И вдруг Никритина горестно всплеснула руками:
— Это Михал Михалыч!
У меня перехватило дыхание:
— Да, Михал Михалыч.
Перед нашим отъездом из Ленинграда он заглянул на Бородинку. Был неразговорчив и трудно улыбался.
Перечитали строчку письма. Сомнений не было.
— Он.
Так мы узнали о смерти Зощенко.
Месяца через три, промозглым туманным днем, классическим для Ленинграда, мы поджидали к завтраку Шостаковича.
— А ты, Нюша, выпьешь рюмочку? — спросил я, откупоривая «маленькую» армянского коньяка.
— Непременно. По погодке.
Дмитрий Дмитриевич пришел, как всегда, точно в условленное время. Аккуратность, исполнительность, безусловно сдержанное слово, жизненный порядок являлись неизменными свойствами этого музыканта, самого вдохновенного в нашем веке.
Шостакович приподнял рюмку:
— Мне бы хотелось выпить в память Михал Михалыча.
Молча выпили.
Мы все по-настоящему любили Зощенко.
— Мне передавали, Дмитрий Дмитриевич, что вы были на его похоронах.
— Да, да, был. Конечно, был. Он лежал в гробу такой красивый.
И, сморщив переносицу под очками, повторил резко и быстро, словно рассердившись на кого-то:
— Очень красивый. Очень, очень.
И сам разлил по рюмкам коньяк.
— Давайте по второй. В его же память. Он был великий писатель.

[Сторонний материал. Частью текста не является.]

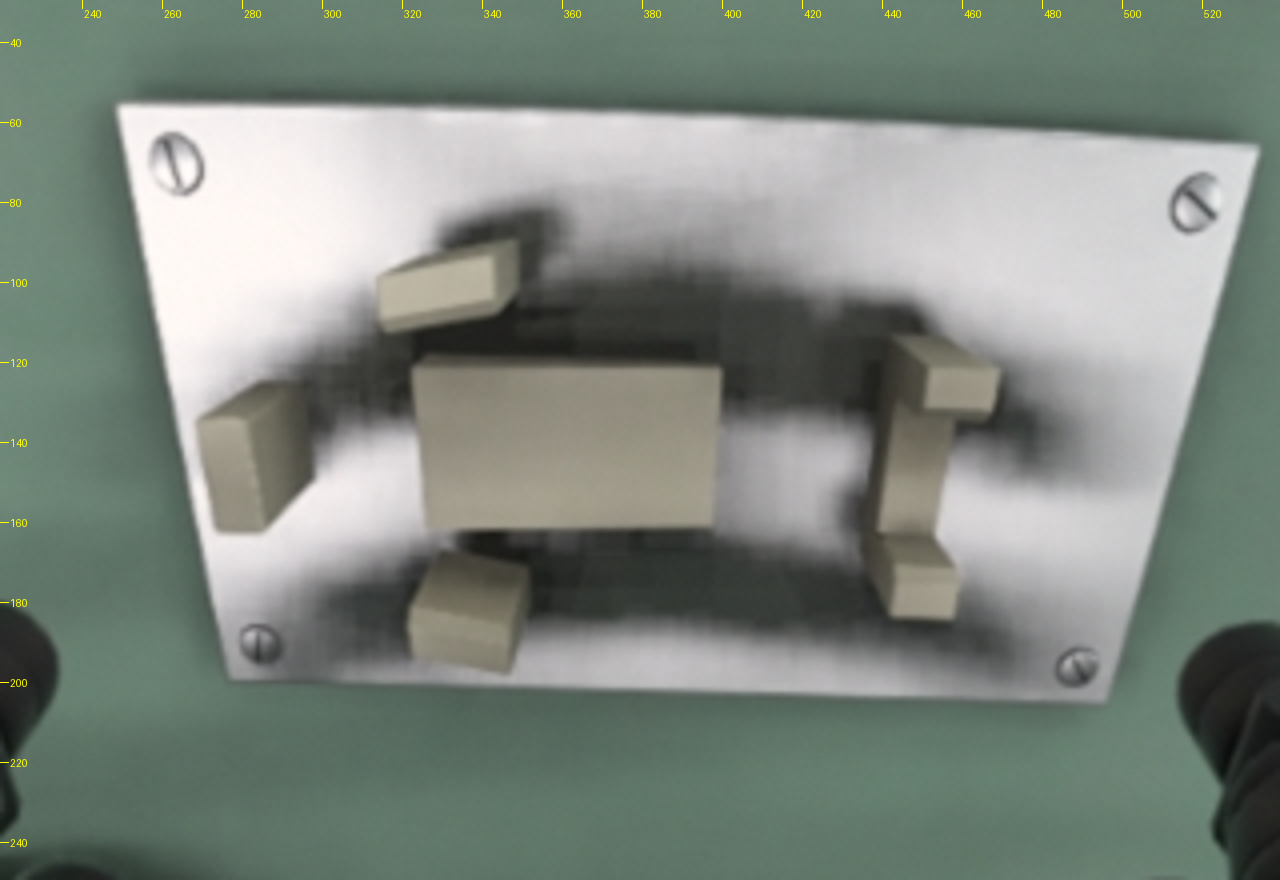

И опять сердито сморщил переносицу:
— Великий, великий. А вот в покер играл отвратительно. Я терпеть не мог с ним играть. Как дурак он играл. Всегда проигрывал. Помните, как я убежал, швырнув карты? Это, Анатолий Борисович, у вас приключилось с Кирочкой. У Зощенко на руках флеш-рояль был. От короля флеш. С джокером. А у меня тузовый покер. Так он, как дурак, после третьего повышения открыл меня. А ведь раздеть мог. Я бы лез и лез. Помните?

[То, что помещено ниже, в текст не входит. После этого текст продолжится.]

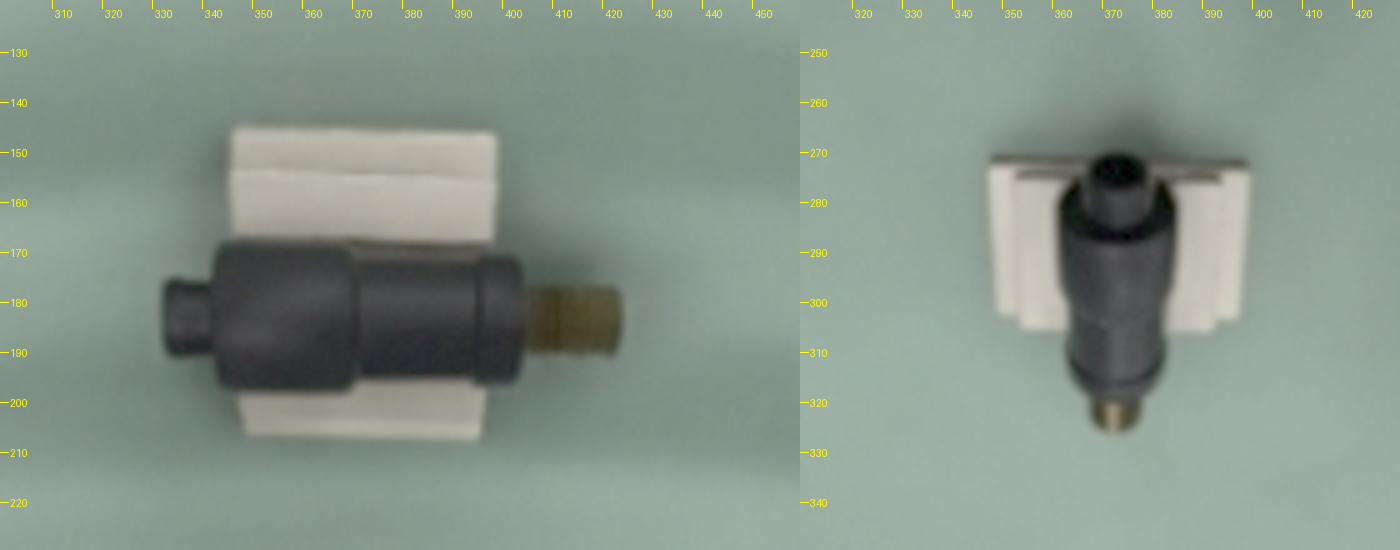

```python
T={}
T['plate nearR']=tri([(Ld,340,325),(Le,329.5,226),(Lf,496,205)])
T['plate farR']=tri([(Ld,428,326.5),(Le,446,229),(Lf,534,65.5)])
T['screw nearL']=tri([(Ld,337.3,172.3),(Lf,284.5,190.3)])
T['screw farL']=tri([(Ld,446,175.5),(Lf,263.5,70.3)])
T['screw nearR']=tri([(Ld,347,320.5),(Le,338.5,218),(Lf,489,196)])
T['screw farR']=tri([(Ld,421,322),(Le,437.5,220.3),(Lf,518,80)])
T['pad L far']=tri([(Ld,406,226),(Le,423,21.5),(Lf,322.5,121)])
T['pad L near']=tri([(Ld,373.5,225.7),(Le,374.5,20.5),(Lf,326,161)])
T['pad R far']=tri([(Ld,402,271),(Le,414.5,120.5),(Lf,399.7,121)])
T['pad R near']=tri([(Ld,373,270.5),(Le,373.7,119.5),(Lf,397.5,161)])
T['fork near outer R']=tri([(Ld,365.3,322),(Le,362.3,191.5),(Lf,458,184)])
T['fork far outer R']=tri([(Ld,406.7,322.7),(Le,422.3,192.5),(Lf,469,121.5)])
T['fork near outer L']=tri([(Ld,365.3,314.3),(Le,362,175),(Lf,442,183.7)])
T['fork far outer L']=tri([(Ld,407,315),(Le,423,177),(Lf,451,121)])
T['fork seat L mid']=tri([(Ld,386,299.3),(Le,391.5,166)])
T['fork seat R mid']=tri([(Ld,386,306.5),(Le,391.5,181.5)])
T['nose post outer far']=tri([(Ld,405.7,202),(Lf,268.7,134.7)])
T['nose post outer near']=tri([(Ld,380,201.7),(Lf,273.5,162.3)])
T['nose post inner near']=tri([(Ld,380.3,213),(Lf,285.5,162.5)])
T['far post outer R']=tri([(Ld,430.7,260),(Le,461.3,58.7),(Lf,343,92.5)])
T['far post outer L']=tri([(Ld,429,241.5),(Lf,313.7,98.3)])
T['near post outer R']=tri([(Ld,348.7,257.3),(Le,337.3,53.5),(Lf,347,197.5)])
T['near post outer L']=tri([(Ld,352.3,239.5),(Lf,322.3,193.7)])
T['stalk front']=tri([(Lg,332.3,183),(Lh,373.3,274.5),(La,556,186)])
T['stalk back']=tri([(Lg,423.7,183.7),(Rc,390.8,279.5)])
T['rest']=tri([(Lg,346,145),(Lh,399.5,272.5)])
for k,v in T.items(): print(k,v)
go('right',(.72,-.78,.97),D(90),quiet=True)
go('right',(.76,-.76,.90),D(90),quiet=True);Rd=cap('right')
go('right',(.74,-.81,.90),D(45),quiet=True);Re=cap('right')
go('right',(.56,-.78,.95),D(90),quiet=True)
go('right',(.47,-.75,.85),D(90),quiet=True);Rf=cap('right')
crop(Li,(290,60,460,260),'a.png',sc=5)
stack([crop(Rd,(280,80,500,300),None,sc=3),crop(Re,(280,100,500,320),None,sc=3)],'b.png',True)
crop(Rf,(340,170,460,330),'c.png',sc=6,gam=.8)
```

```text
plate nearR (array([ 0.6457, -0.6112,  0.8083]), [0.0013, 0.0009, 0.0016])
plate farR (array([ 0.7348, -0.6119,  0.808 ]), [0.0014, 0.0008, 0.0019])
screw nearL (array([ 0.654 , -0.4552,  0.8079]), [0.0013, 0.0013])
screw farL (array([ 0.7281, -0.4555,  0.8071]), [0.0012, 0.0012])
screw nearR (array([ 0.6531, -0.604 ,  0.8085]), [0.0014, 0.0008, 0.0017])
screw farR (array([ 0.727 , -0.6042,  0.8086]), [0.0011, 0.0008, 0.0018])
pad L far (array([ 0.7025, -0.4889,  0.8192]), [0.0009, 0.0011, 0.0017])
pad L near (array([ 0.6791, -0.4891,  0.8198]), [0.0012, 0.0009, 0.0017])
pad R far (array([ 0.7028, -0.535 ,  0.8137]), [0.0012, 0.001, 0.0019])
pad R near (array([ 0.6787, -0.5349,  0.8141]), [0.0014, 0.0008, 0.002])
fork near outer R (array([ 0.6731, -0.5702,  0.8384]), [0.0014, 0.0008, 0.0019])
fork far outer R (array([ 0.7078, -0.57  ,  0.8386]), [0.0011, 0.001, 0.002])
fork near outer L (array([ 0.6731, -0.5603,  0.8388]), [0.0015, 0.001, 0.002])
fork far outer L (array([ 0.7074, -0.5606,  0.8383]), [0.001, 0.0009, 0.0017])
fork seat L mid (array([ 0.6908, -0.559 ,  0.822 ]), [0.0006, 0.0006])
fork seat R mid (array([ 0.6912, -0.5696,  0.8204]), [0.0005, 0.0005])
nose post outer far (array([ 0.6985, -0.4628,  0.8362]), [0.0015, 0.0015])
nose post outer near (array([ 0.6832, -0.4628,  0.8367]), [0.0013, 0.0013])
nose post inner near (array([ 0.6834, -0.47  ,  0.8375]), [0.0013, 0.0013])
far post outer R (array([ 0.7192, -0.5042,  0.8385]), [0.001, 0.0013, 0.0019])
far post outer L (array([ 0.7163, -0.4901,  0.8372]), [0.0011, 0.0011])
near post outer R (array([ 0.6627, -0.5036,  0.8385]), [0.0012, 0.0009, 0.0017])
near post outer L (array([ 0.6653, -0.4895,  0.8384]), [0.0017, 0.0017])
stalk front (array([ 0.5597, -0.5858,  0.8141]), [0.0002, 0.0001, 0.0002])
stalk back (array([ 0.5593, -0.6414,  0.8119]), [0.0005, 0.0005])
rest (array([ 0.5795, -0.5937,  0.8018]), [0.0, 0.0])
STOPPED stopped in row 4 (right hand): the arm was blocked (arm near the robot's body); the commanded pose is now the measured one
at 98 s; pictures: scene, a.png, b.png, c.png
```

— Конечно, помню. Разве такие случаи в жизни забываются? Это ведь, Дмитрий Дмитриевич, не вторая или третья любовь.
Шостакович улыбнулся, обрадовался:
— Да-да-да! Мой тузовый покер нарвался на флеш. Такое в жизни не забывается. Это верно, это верно.
Я был в добрых отношениях с Михал Михалычем больше четверти века. С молодых лет он очень уважительно относился к медицине — к врачам, к аптекам, к лекарствам, к диетам, к медицинской литературе, наивно считая ее научной. Здоровья он был неплохого, я бы сказал — среднеинтеллигентского, но обожал лечиться, добросовестно выполняя советы врачей. Он очень боялся умереть. А вот в это трагическое лето, заболев совсем несерьезно, вдруг испугался не умереть. И до последнего вздоха решительно и упорно отказывался от врачей, от лекарств и даже от еды.